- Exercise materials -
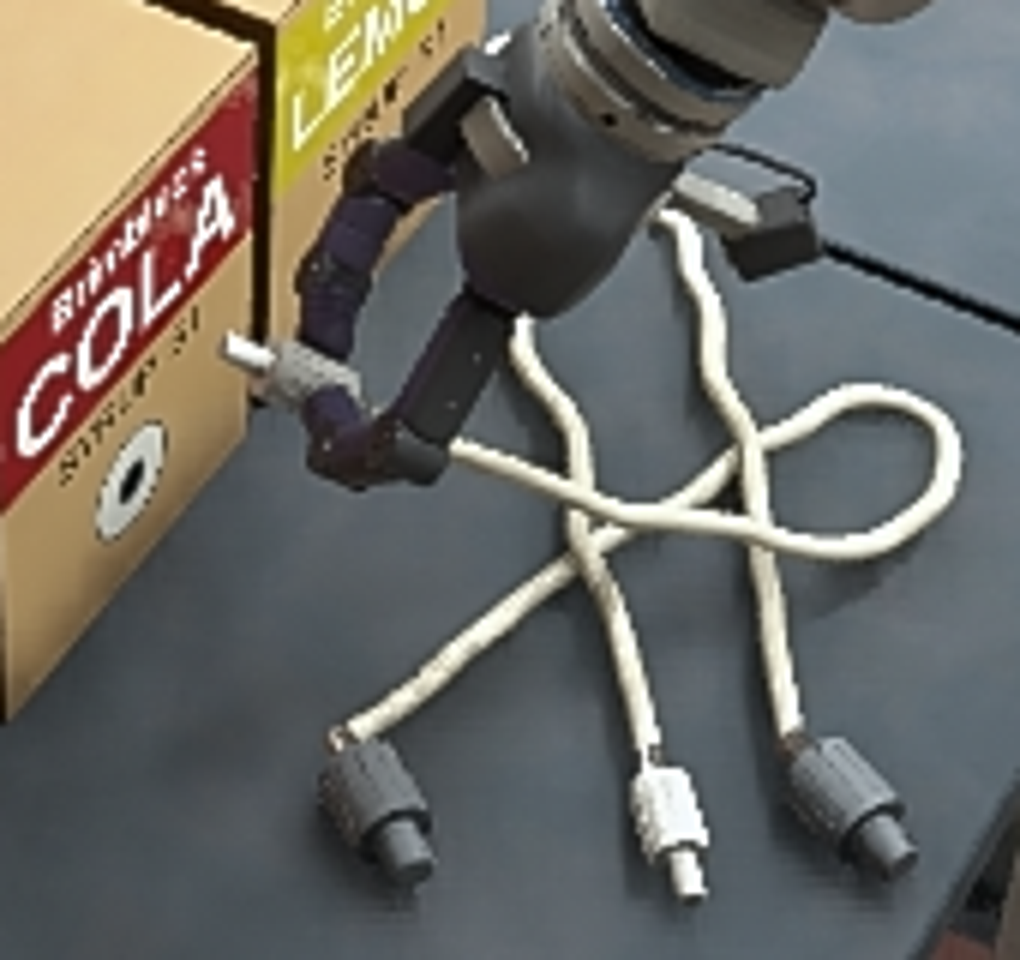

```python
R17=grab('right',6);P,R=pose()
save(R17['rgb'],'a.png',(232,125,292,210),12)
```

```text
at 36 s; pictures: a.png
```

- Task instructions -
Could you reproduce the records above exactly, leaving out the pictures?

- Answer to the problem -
```python
R17=grab('right',6);P,R=pose()
save(R17['rgb'],'a.png',(232,125,292,210),12)
```

```text
at 36 s; pictures: a.png
```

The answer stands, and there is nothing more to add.